Thanks for your response. I had a feeling my solution wasn't right and I couldn't figure out why... at least I've learned a way to know I'm wrong.

Jdwood,

I think that my Schroedinger equation is for the harmonic oscillator. I like your way of writing it a lot better than the way my book did it with the alphas and betas, I think I understand the meaning better now that I see what you did... but if you plug in the values for alpha and beta (and do a little bit of multiplication) you get:

- [hbar /2m] * d2ψ / dx2 = - (k/2) x2 + E * ψ

which is what you have, except with potential written in terms of k (because it's like a spring constant).
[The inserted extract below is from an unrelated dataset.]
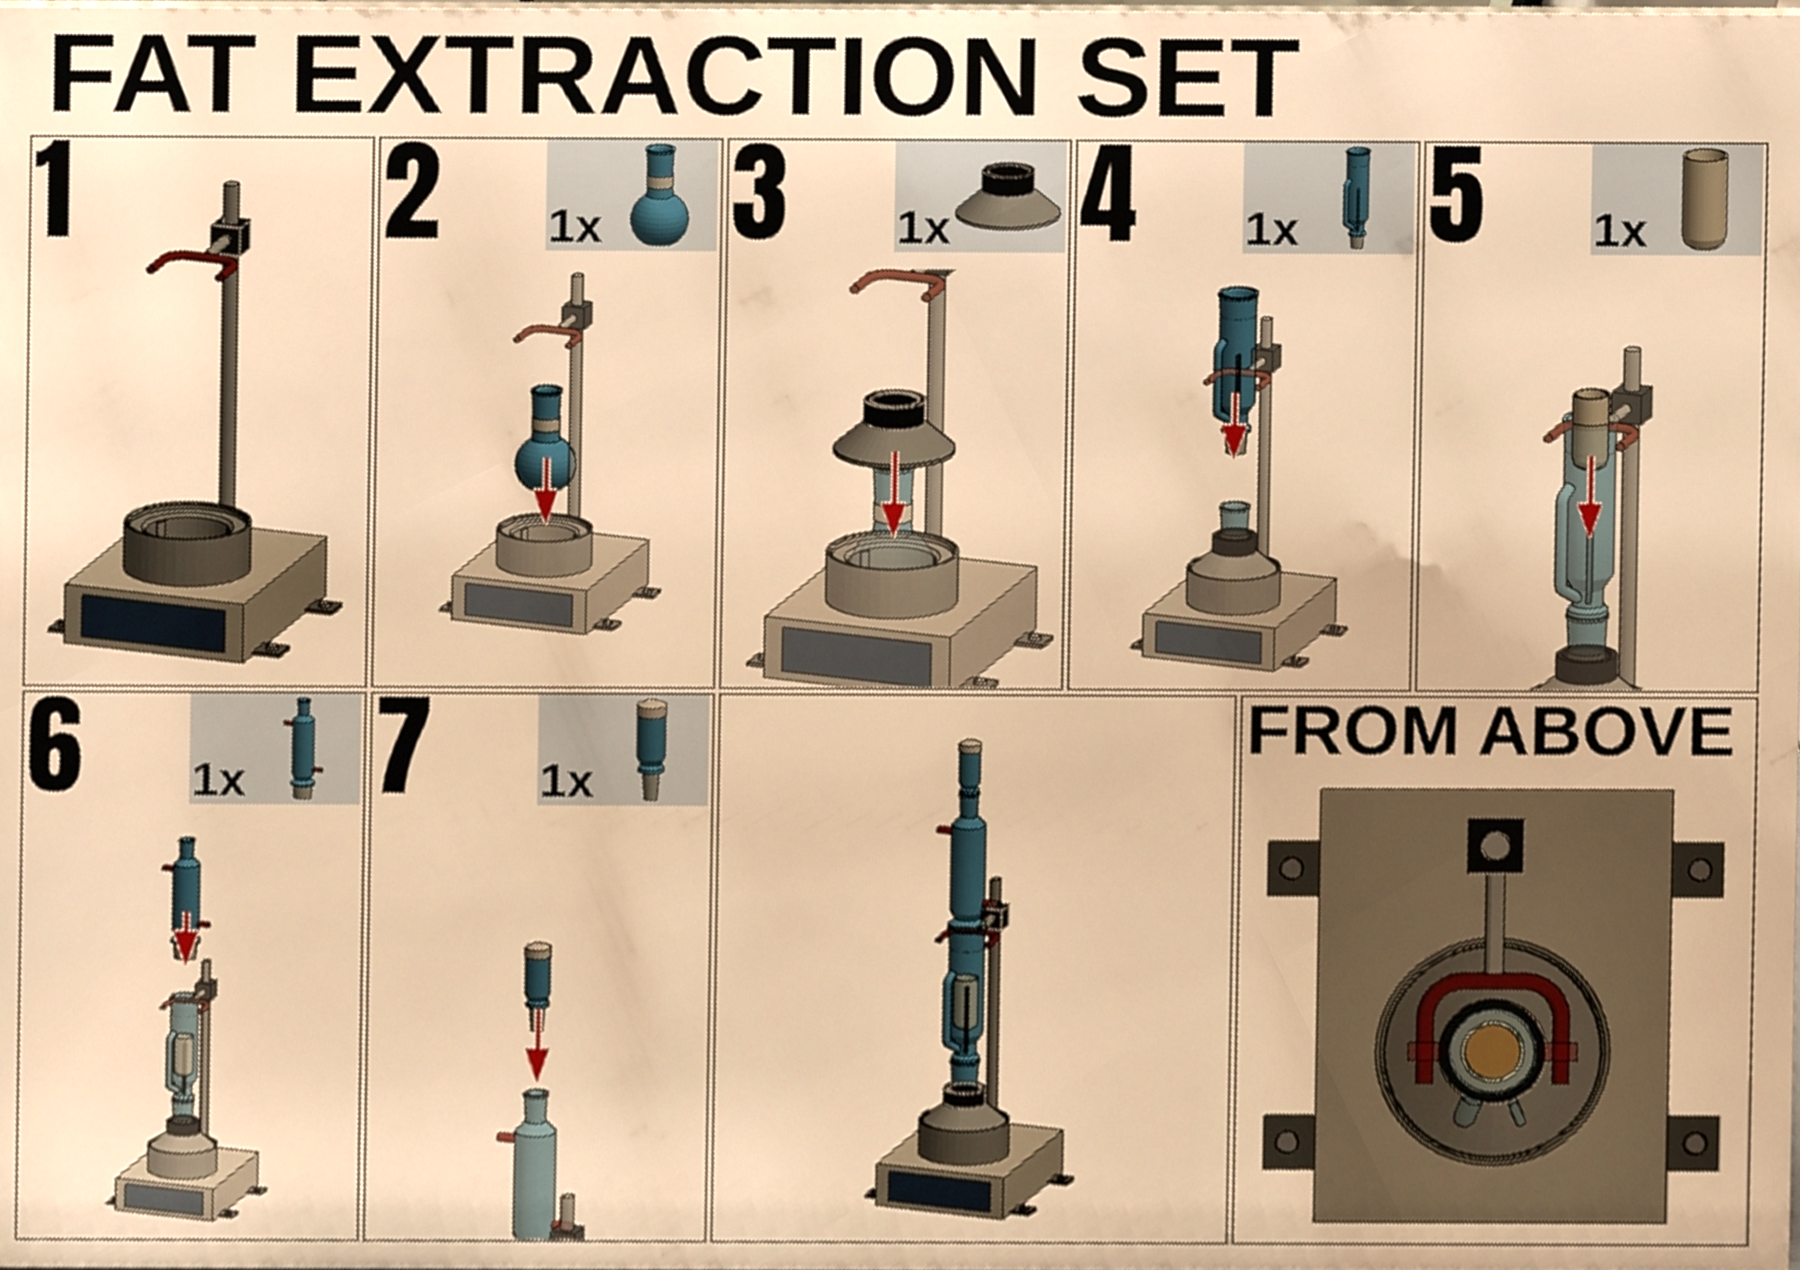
I think maybe plugging into Schroedinger isn't the way to go :-(
 
  • #7
Plugging into the Schroedinger equation is the only way to go. I see what your textbook does in trying to simplify the mathematics by using substitutions, but sometimes too many substitutions lead to not seeing the big picture.
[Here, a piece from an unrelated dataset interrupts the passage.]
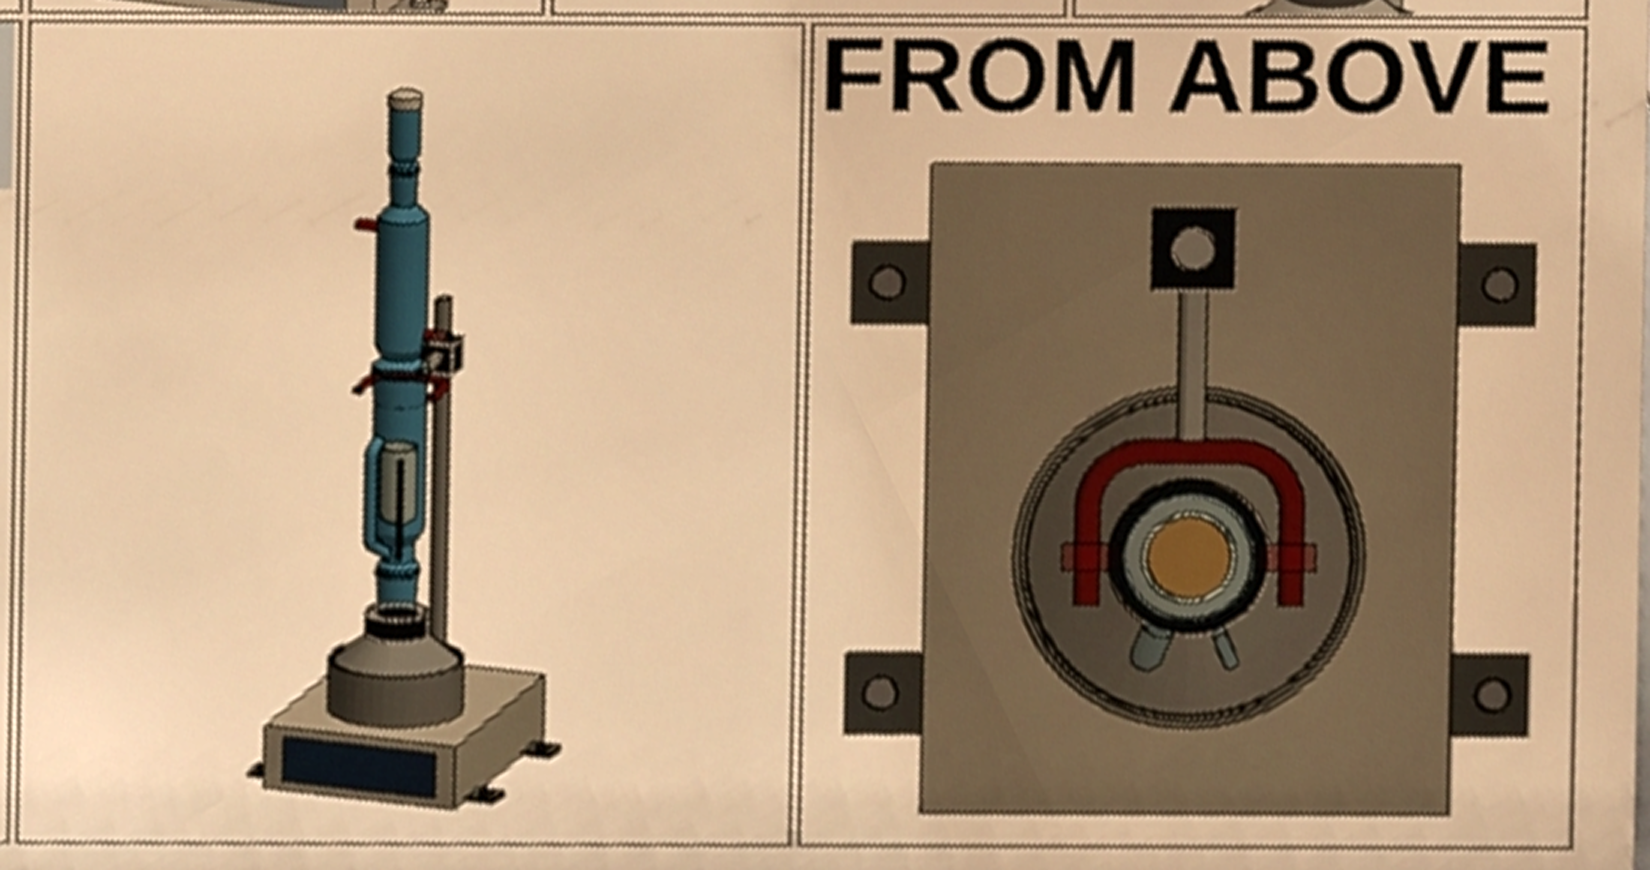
So I went back to the beginning:

[tex]
\Psi(x)=\left(2\alpha x^2-1\right)\exp\left[-\frac{\alpha x^2}{2}\right]
[/tex]

then the first derivative gives

[tex]
\frac{\partial\Psi}{\partial x}=4\alpha x\exp\left[-\frac{\alpha x^2}{2}\right]-\alpha x\left(2\alpha x^2-1\right)\exp\left[-\frac{\alpha x^2}{2}\right]
[/tex]

and the second derivative

[tex]
\frac{\partial^2\Psi}{\partial x^2}=\alpha^2x^2\left(2\alpha x^2-1\right)\exp\left[-\frac{\alpha x^2}{2}\right]-\alpha\left(2\alpha x^2-1\right)\exp\left[-\frac{\alpha x^2}{2}\right]-8\alpha^2x^2\exp\left[-\frac{\alpha x^2}{2}\right]+4\alpha\exp\left[[-\frac{\alpha x^2}{2}\right]
[/tex]

But this can be reduced to

[tex]
\frac{\partial^2\Psi}{\partial x^2}=\left(2\alpha^3x^4-11\alpha^2x^2+5\alpha\right)\exp\left[-\frac{\alpha x^2}{2}\right]
[/tex]

So this is where it seems you went awry, your untriple-checked algebra! This should help.

EDIT: Whoops, I forgot the factor of [itex]A[/itex] in the math above. Each term should have that constant multiplied in front so that you can cancel it in the end.
 
  • #8
Jdwoods,

Thanks so much for your help!

I really appreciate both the math checking and the encouragement that my way of approaching the problem wasn't totally off base, plus your writing of the Schroedinger equation helped me understand this better!

I think I'm going to have to learn LaTeX, your equations are a lot easier to follow than mine...


Thanks again,

Caroline
 
  • #9
cpmiller said:
I think I'm going to have to learn LaTeX, your equations are a lot easier to follow than mine...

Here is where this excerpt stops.